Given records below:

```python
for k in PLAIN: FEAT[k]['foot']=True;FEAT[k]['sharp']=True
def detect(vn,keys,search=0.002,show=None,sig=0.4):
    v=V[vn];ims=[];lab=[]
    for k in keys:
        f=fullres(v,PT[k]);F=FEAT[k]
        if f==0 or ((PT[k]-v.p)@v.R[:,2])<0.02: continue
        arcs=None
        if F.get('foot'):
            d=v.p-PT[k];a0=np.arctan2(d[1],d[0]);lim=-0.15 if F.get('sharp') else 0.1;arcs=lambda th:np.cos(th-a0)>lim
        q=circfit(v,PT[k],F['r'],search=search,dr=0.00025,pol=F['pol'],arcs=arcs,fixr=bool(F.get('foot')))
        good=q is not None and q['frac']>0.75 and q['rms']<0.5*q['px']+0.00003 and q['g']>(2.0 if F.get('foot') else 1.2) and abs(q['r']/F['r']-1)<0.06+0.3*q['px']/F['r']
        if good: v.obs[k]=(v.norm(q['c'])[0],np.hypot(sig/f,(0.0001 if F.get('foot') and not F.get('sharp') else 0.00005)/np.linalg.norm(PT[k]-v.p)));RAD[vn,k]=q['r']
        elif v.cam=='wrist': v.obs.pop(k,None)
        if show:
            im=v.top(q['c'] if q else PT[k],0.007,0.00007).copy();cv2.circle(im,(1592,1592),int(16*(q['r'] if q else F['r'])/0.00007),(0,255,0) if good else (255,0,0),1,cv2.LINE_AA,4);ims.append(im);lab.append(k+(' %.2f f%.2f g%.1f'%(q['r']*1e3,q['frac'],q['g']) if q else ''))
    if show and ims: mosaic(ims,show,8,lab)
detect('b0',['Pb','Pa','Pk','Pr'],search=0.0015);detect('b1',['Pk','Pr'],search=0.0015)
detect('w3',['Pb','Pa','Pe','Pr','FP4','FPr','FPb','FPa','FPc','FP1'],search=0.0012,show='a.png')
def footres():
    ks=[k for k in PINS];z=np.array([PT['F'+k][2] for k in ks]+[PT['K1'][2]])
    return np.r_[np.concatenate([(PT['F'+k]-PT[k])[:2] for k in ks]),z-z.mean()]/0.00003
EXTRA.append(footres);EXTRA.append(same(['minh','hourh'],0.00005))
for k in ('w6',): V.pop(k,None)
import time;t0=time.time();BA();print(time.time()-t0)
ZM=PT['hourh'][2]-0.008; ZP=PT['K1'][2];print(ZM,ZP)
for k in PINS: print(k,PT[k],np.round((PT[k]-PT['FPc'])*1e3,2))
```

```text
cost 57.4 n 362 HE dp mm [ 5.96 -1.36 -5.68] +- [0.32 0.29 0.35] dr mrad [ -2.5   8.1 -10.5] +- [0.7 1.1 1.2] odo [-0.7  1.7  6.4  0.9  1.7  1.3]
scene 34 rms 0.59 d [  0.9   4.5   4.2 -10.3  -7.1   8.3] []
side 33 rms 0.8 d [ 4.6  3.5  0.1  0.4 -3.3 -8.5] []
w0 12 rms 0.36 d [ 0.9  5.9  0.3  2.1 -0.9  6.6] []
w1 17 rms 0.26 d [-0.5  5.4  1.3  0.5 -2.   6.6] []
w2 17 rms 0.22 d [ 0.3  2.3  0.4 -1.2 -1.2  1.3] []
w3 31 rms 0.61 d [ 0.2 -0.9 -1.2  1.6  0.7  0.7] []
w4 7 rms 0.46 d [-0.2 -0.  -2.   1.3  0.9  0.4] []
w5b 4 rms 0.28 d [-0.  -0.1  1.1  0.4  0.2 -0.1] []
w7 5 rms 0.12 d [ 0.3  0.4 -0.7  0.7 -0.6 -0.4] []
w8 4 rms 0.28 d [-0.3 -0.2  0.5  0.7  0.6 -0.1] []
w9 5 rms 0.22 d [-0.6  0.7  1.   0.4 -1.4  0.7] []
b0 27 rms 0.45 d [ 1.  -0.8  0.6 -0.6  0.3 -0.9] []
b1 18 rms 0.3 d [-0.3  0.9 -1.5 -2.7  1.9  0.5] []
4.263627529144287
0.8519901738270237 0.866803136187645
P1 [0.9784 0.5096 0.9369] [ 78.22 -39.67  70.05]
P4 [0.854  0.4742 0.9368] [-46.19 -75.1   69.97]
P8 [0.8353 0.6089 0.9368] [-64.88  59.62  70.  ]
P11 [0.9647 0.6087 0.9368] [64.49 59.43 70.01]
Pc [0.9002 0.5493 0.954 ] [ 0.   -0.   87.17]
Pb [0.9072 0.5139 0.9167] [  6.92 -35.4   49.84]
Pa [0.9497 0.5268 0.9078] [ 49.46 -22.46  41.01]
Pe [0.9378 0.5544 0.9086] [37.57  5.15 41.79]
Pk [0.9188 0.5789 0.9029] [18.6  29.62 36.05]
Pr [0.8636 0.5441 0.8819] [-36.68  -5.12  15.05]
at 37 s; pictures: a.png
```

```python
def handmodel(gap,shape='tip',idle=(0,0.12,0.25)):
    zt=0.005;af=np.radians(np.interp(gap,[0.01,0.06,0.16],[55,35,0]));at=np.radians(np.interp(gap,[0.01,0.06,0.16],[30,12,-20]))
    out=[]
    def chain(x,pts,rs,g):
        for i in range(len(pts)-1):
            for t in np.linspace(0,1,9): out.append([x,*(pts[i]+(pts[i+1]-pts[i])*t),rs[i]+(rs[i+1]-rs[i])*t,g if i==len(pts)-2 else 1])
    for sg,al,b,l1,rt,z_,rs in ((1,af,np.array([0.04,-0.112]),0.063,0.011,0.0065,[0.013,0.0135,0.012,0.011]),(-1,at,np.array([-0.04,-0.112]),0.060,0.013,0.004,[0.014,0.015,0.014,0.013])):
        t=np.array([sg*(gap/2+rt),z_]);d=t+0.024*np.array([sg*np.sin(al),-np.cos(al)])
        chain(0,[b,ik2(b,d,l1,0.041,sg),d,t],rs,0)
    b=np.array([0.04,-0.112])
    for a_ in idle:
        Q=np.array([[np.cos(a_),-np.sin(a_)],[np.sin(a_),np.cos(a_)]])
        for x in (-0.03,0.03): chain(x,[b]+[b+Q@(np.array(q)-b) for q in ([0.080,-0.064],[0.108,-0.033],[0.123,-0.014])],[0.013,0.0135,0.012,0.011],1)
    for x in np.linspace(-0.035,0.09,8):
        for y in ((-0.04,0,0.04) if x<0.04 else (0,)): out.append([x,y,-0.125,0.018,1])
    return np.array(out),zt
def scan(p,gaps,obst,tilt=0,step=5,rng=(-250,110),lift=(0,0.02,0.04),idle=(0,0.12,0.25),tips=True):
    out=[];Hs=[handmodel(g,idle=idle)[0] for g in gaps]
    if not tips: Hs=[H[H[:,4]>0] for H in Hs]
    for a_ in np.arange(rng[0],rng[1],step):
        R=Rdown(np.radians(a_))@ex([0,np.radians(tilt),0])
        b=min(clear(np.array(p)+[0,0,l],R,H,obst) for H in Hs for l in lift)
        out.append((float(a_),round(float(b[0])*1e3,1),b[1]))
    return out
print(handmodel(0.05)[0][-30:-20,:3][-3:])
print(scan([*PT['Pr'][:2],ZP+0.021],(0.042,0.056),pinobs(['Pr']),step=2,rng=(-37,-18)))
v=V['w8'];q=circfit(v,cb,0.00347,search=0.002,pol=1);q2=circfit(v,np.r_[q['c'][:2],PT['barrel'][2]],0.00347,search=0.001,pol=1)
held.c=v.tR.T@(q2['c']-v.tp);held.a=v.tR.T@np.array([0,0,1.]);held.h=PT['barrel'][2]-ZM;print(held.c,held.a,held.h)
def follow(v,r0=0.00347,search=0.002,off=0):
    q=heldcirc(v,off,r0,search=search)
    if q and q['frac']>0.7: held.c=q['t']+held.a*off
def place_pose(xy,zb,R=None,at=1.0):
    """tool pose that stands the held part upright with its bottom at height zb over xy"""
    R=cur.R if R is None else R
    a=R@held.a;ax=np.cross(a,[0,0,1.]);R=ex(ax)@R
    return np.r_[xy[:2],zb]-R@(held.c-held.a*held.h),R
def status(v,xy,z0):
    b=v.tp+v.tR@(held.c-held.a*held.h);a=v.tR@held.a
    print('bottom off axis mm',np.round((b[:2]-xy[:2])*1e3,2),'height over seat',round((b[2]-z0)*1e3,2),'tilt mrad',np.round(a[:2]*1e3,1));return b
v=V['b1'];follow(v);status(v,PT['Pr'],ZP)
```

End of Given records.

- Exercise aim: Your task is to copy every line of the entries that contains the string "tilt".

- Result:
def scan(p,gaps,obst,tilt=0,step=5,rng=(-250,110),lift=(0,0.02,0.04),idle=(0,0.12,0.25),tips=True):
        R=Rdown(np.radians(a_))@ex([0,np.radians(tilt),0])
    print('bottom off axis mm',np.round((b[:2]-xy[:2])*1e3,2),'height over seat',round((b[2]-z0)*1e3,2),'tilt mrad',np.round(a[:2]*1e3,1));return b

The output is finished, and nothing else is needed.